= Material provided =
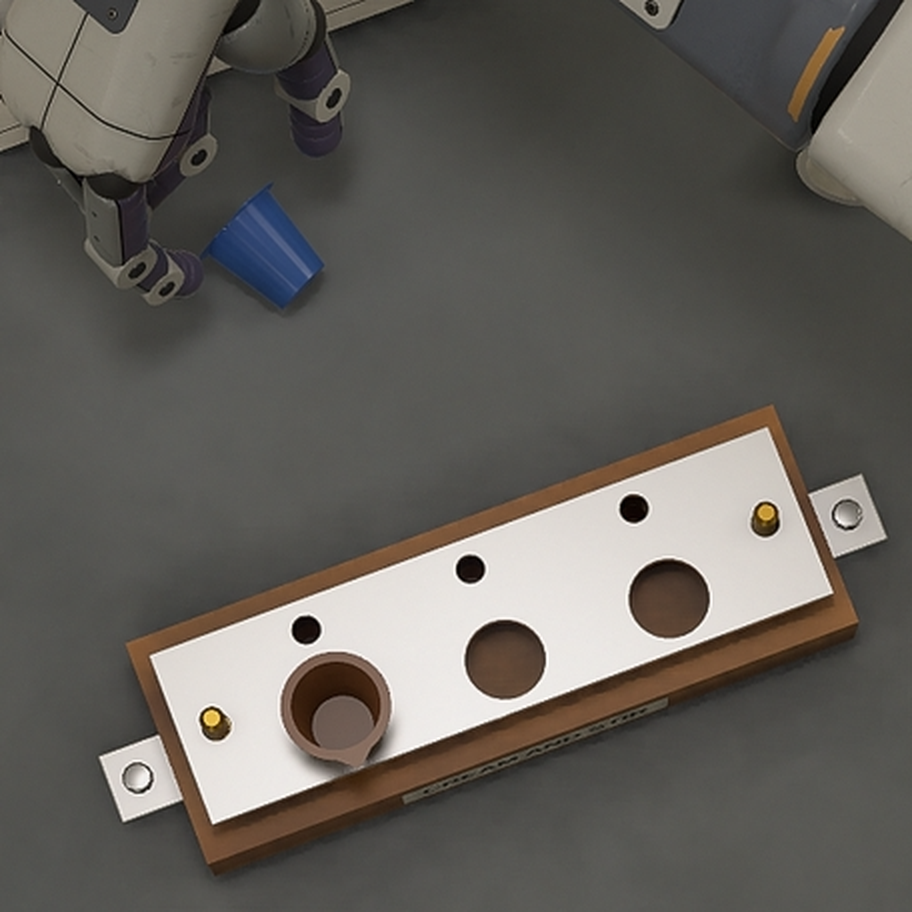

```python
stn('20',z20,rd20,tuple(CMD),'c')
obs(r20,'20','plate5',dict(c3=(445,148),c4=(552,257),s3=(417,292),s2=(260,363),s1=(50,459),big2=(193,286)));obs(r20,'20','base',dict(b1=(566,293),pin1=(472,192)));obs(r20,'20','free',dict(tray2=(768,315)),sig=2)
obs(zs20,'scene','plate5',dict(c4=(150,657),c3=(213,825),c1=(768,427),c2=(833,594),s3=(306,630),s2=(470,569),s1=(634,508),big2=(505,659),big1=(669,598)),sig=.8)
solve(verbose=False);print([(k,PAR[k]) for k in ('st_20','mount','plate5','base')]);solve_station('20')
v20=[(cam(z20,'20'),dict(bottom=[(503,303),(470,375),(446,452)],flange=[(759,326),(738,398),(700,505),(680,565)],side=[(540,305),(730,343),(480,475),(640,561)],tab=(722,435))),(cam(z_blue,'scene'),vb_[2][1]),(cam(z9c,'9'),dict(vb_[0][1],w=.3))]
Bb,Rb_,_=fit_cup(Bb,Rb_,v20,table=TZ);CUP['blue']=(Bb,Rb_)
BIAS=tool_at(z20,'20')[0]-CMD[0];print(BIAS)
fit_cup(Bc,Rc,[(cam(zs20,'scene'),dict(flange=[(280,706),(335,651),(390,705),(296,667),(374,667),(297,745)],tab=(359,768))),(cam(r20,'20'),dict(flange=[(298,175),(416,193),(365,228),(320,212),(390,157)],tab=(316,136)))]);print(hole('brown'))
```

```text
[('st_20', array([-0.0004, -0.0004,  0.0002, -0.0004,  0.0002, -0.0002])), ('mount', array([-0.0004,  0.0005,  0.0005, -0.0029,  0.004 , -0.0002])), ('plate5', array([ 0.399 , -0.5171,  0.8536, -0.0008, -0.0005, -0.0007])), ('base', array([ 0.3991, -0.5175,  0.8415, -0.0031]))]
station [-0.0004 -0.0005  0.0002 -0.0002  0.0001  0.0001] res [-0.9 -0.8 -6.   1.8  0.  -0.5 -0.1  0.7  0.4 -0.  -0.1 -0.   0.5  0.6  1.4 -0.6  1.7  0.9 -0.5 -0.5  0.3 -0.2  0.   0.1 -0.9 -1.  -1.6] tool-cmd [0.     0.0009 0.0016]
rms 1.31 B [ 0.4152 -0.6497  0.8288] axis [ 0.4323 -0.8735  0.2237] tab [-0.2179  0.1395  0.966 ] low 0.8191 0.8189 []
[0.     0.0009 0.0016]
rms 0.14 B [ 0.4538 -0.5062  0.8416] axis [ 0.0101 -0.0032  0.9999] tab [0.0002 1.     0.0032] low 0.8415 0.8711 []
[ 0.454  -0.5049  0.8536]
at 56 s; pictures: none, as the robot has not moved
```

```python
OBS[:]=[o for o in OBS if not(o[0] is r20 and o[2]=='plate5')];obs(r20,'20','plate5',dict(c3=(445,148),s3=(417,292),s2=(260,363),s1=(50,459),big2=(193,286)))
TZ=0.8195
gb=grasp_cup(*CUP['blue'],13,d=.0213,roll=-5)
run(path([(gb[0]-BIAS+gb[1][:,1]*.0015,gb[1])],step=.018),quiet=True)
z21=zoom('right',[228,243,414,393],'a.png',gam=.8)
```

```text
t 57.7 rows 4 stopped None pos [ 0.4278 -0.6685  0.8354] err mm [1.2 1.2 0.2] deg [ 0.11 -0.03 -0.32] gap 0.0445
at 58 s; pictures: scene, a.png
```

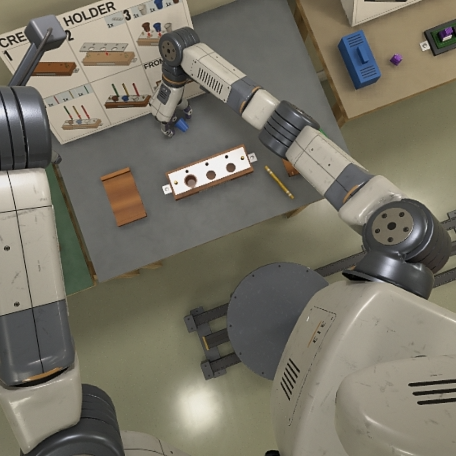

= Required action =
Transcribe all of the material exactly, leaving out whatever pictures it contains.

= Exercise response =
```python
stn('20',z20,rd20,tuple(CMD),'c')
obs(r20,'20','plate5',dict(c3=(445,148),c4=(552,257),s3=(417,292),s2=(260,363),s1=(50,459),big2=(193,286)));obs(r20,'20','base',dict(b1=(566,293),pin1=(472,192)));obs(r20,'20','free',dict(tray2=(768,315)),sig=2)
obs(zs20,'scene','plate5',dict(c4=(150,657),c3=(213,825),c1=(768,427),c2=(833,594),s3=(306,630),s2=(470,569),s1=(634,508),big2=(505,659),big1=(669,598)),sig=.8)
solve(verbose=False);print([(k,PAR[k]) for k in ('st_20','mount','plate5','base')]);solve_station('20')
v20=[(cam(z20,'20'),dict(bottom=[(503,303),(470,375),(446,452)],flange=[(759,326),(738,398),(700,505),(680,565)],side=[(540,305),(730,343),(480,475),(640,561)],tab=(722,435))),(cam(z_blue,'scene'),vb_[2][1]),(cam(z9c,'9'),dict(vb_[0][1],w=.3))]
Bb,Rb_,_=fit_cup(Bb,Rb_,v20,table=TZ);CUP['blue']=(Bb,Rb_)
BIAS=tool_at(z20,'20')[0]-CMD[0];print(BIAS)
fit_cup(Bc,Rc,[(cam(zs20,'scene'),dict(flange=[(280,706),(335,651),(390,705),(296,667),(374,667),(297,745)],tab=(359,768))),(cam(r20,'20'),dict(flange=[(298,175),(416,193),(365,228),(320,212),(390,157)],tab=(316,136)))]);print(hole('brown'))
```

```text
[('st_20', array([-0.0004, -0.0004,  0.0002, -0.0004,  0.0002, -0.0002])), ('mount', array([-0.0004,  0.0005,  0.0005, -0.0029,  0.004 , -0.0002])), ('plate5', array([ 0.399 , -0.5171,  0.8536, -0.0008, -0.0005, -0.0007])), ('base', array([ 0.3991, -0.5175,  0.8415, -0.0031]))]
station [-0.0004 -0.0005  0.0002 -0.0002  0.0001  0.0001] res [-0.9 -0.8 -6.   1.8  0.  -0.5 -0.1  0.7  0.4 -0.  -0.1 -0.   0.5  0.6  1.4 -0.6  1.7  0.9 -0.5 -0.5  0.3 -0.2  0.   0.1 -0.9 -1.  -1.6] tool-cmd [0.     0.0009 0.0016]
rms 1.31 B [ 0.4152 -0.6497  0.8288] axis [ 0.4323 -0.8735  0.2237] tab [-0.2179  0.1395  0.966 ] low 0.8191 0.8189 []
[0.     0.0009 0.0016]
rms 0.14 B [ 0.4538 -0.5062  0.8416] axis [ 0.0101 -0.0032  0.9999] tab [0.0002 1.     0.0032] low 0.8415 0.8711 []
[ 0.454  -0.5049  0.8536]
at 56 s; pictures: none, as the robot has not moved
```

```python
OBS[:]=[o for o in OBS if not(o[0] is r20 and o[2]=='plate5')];obs(r20,'20','plate5',dict(c3=(445,148),s3=(417,292),s2=(260,363),s1=(50,459),big2=(193,286)))
TZ=0.8195
gb=grasp_cup(*CUP['blue'],13,d=.0213,roll=-5)
run(path([(gb[0]-BIAS+gb[1][:,1]*.0015,gb[1])],step=.018),quiet=True)
z21=zoom('right',[228,243,414,393],'a.png',gam=.8)
```

```text
t 57.7 rows 4 stopped None pos [ 0.4278 -0.6685  0.8354] err mm [1.2 1.2 0.2] deg [ 0.11 -0.03 -0.32] gap 0.0445
at 58 s; pictures: scene, a.png
```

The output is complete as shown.